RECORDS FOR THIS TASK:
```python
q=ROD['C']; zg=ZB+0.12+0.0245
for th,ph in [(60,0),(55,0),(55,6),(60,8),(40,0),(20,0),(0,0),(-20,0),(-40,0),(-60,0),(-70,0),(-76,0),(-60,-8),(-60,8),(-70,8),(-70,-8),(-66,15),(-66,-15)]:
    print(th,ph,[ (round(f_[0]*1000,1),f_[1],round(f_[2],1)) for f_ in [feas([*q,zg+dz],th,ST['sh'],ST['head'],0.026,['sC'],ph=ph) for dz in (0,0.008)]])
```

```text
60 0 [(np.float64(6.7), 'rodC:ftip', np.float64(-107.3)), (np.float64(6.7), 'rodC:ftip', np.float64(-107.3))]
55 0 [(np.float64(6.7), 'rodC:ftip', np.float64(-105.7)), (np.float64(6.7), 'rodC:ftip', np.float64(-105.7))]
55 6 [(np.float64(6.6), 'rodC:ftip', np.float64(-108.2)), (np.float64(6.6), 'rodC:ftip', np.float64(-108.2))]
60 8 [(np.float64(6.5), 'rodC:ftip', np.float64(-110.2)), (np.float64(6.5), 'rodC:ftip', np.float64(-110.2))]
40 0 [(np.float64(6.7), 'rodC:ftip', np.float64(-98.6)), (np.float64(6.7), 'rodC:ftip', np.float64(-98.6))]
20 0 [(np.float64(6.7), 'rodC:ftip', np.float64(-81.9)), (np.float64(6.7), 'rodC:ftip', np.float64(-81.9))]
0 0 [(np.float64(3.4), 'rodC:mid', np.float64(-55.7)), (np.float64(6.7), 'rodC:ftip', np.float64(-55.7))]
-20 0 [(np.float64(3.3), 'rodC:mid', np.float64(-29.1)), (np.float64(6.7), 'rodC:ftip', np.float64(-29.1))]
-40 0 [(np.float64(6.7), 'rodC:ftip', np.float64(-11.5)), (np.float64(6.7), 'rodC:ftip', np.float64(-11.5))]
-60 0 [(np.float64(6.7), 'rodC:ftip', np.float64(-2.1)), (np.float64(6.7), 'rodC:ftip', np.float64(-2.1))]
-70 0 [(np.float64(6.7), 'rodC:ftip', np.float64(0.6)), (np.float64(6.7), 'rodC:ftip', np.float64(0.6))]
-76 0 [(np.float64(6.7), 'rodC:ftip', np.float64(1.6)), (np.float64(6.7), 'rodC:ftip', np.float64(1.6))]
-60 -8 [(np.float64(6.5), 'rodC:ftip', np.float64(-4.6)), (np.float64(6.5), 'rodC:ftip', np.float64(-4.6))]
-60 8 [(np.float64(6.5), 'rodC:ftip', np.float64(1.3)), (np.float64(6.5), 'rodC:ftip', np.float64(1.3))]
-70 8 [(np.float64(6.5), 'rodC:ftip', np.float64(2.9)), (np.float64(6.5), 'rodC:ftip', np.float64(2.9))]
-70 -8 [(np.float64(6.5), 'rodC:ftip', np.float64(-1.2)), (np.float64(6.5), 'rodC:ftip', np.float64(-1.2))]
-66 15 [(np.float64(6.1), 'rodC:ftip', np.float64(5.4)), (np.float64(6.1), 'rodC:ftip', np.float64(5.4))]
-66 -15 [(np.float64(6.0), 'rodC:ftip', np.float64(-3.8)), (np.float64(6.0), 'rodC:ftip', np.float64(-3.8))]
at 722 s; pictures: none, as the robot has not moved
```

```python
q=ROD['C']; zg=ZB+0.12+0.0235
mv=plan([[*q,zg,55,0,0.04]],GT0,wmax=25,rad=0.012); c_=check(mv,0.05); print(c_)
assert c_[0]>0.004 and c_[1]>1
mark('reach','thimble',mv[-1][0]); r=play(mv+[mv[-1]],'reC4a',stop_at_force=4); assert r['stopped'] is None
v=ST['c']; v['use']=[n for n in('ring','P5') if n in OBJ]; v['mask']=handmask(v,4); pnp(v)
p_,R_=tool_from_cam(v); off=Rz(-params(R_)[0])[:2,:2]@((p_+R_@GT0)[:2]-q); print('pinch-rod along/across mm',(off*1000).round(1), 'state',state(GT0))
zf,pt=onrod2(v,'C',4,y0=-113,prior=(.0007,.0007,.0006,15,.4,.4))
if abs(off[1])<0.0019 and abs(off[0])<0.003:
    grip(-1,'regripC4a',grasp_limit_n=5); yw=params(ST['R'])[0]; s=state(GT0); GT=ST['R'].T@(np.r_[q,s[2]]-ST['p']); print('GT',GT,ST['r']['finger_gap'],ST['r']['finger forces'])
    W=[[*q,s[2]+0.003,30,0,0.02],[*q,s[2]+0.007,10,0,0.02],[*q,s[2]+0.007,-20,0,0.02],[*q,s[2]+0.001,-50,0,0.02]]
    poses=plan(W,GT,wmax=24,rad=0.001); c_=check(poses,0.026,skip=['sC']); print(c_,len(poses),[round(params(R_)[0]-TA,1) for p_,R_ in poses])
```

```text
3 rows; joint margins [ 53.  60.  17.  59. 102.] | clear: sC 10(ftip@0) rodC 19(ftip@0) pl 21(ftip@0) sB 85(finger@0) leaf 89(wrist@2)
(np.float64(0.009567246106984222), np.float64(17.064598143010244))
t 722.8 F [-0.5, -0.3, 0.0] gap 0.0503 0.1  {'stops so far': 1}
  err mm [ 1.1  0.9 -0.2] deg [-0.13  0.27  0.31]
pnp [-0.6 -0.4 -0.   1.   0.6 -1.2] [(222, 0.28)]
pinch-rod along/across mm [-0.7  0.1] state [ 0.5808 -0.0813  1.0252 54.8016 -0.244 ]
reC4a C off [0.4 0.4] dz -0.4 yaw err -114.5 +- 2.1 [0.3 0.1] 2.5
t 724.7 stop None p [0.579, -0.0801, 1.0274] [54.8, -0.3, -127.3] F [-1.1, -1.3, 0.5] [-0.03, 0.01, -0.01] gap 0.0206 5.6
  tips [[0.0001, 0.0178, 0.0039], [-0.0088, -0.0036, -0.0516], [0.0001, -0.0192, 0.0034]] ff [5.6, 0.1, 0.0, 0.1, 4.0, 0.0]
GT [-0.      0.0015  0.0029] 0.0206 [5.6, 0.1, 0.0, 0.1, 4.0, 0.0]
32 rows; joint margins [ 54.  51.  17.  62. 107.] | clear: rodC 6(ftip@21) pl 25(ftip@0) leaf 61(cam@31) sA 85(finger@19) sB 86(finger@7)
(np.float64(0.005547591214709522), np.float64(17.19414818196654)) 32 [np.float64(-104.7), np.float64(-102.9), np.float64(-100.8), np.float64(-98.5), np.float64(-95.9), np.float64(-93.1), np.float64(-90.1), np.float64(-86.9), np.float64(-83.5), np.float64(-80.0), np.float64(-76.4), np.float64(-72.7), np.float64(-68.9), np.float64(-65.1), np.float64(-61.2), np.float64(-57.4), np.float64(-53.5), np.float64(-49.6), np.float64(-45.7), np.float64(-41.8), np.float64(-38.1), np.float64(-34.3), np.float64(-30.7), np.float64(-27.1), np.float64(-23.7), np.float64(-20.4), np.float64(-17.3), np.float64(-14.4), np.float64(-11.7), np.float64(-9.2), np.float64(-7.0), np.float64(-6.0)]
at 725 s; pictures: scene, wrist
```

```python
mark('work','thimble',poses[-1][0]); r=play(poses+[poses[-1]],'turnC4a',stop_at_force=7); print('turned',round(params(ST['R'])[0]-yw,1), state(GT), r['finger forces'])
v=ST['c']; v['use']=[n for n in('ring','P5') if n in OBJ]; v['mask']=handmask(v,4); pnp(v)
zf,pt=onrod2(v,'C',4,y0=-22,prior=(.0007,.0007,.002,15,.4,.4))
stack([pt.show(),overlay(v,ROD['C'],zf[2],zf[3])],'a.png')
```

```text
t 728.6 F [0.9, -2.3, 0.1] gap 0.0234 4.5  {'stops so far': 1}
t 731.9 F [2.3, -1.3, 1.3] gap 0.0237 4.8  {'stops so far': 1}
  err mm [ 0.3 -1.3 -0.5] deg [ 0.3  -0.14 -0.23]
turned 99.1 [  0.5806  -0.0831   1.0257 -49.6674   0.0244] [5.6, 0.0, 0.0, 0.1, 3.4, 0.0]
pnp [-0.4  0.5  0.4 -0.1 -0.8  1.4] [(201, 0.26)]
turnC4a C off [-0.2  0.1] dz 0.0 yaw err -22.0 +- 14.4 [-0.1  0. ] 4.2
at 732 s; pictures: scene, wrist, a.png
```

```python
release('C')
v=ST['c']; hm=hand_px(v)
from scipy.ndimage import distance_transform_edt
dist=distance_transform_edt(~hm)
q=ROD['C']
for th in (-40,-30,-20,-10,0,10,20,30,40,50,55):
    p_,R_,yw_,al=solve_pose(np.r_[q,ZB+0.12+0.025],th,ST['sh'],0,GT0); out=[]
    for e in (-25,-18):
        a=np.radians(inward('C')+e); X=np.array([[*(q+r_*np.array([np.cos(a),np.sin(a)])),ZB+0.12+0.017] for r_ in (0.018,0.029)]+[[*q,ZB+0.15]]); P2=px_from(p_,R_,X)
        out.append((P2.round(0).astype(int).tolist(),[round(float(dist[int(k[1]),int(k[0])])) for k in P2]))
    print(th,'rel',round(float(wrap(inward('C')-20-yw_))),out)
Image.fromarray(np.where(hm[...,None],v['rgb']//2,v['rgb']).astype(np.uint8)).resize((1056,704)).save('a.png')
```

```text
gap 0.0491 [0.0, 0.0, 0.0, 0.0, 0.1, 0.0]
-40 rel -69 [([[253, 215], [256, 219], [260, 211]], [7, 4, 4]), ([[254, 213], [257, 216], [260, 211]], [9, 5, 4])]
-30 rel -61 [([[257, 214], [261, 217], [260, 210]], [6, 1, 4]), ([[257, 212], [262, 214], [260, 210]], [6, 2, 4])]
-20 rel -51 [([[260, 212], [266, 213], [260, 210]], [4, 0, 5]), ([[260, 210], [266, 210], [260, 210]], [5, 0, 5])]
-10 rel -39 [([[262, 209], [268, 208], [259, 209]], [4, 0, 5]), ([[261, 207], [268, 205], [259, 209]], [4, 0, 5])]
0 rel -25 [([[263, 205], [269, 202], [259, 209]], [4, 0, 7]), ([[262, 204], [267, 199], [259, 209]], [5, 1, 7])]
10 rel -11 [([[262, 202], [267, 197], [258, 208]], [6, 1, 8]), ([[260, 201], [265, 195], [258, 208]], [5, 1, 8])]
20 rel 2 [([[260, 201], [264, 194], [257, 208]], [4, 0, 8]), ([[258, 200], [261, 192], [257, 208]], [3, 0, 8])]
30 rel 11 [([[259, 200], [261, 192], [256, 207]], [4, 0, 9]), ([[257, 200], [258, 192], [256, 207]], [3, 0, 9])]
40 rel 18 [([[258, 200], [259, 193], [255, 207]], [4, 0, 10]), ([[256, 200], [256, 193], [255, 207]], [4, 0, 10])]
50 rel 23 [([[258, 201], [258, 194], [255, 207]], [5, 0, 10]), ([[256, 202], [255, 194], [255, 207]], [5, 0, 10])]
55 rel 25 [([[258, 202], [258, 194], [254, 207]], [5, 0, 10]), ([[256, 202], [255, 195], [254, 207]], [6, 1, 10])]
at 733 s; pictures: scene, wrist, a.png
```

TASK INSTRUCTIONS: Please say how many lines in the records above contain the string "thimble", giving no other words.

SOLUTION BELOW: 2